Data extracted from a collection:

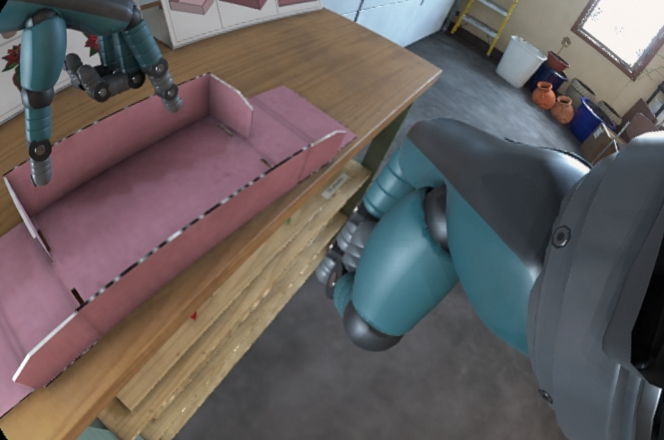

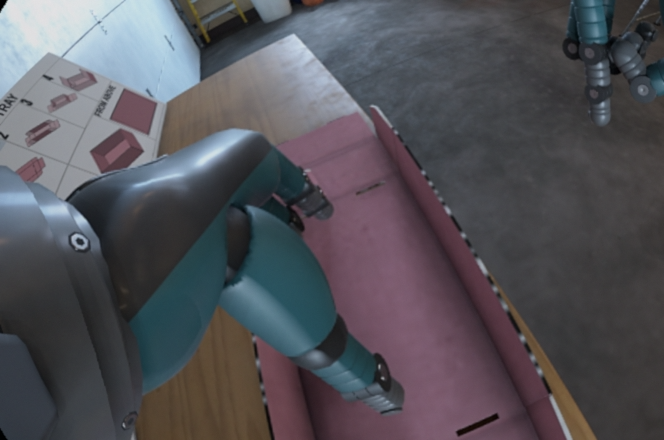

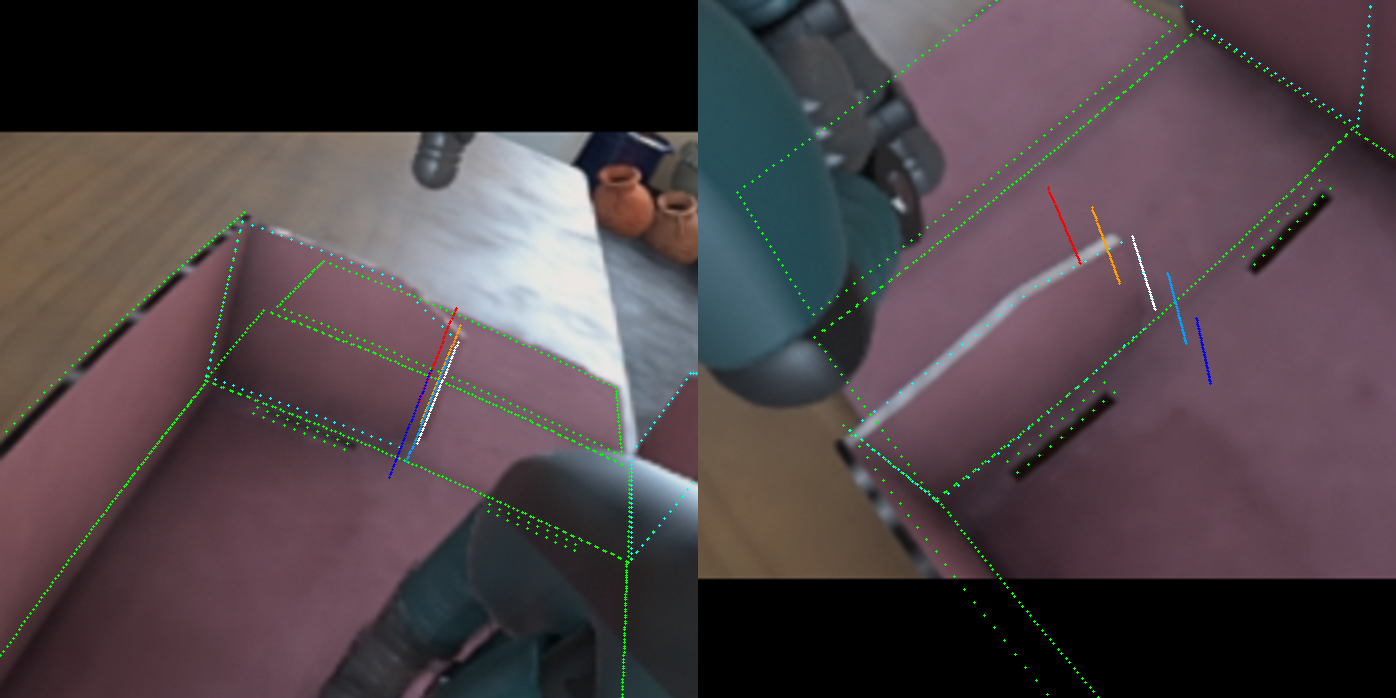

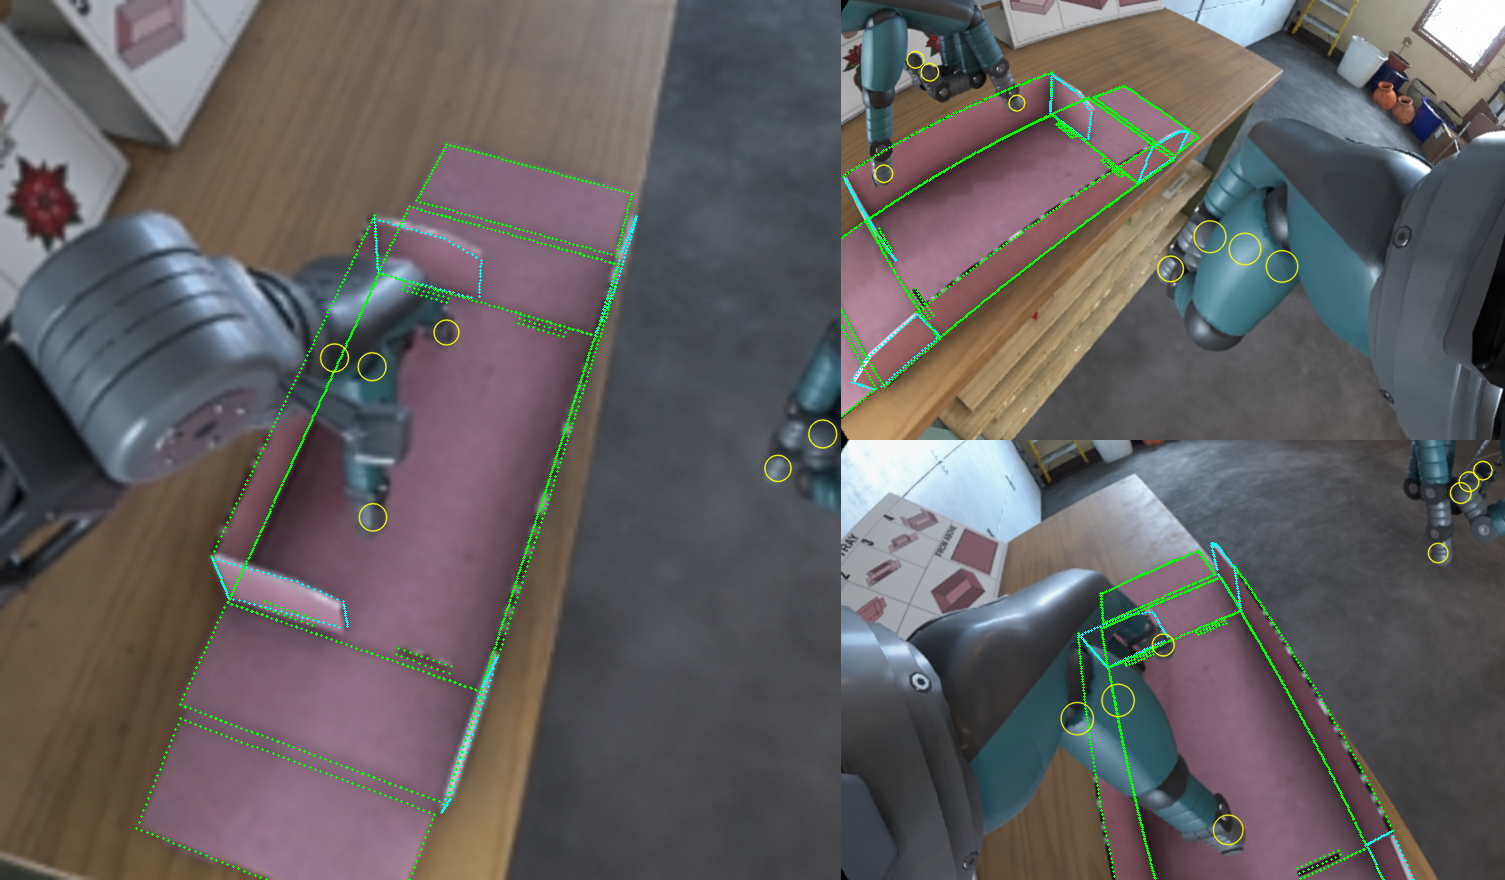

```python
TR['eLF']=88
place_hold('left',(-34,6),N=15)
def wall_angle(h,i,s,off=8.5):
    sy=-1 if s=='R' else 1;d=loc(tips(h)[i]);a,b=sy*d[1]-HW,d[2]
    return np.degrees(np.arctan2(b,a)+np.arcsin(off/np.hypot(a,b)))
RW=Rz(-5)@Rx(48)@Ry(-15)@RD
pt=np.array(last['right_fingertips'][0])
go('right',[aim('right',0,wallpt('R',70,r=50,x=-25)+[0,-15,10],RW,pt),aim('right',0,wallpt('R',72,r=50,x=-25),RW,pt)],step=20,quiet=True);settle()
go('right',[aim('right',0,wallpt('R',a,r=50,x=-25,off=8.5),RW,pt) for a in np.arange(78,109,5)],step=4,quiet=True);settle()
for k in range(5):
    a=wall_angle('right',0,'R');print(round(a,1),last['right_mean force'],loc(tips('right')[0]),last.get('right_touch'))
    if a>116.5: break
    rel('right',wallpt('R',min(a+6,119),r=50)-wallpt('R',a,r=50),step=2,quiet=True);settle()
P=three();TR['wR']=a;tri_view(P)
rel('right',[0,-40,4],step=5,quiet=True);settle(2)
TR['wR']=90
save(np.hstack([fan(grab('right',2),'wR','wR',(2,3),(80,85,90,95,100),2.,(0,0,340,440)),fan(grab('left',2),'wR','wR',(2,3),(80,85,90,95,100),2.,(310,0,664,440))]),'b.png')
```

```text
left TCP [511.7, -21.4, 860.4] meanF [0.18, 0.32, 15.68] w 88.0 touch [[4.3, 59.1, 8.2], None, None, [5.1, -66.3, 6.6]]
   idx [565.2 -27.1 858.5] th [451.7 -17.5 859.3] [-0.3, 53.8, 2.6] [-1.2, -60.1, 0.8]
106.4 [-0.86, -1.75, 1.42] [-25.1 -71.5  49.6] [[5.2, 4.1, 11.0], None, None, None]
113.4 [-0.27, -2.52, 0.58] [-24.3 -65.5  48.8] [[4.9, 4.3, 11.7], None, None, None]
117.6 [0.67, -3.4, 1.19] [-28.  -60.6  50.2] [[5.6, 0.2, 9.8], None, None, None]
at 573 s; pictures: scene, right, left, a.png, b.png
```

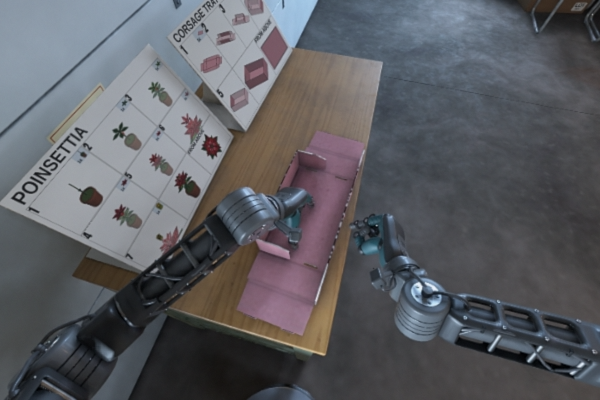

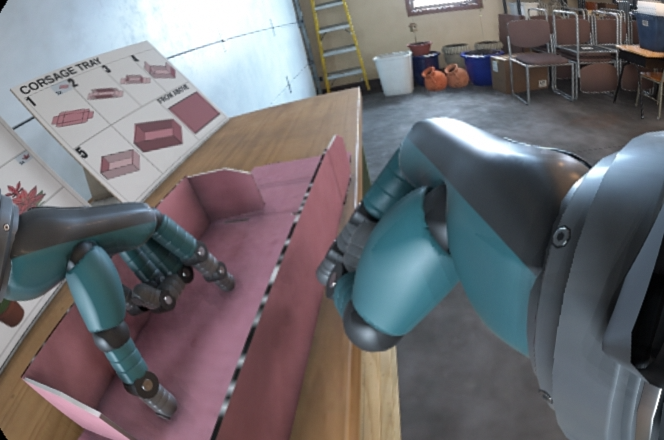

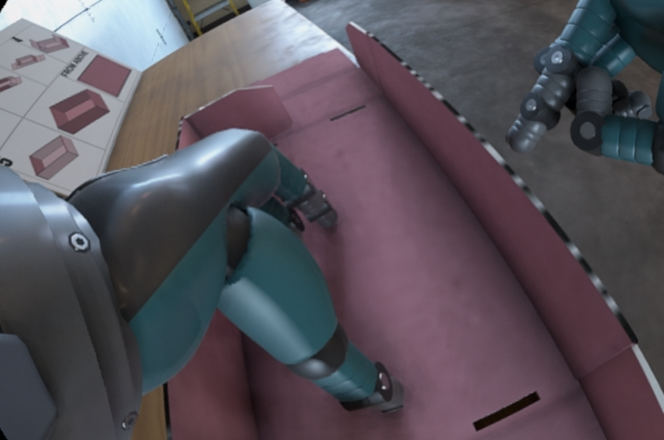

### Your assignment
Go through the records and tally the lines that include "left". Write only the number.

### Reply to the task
4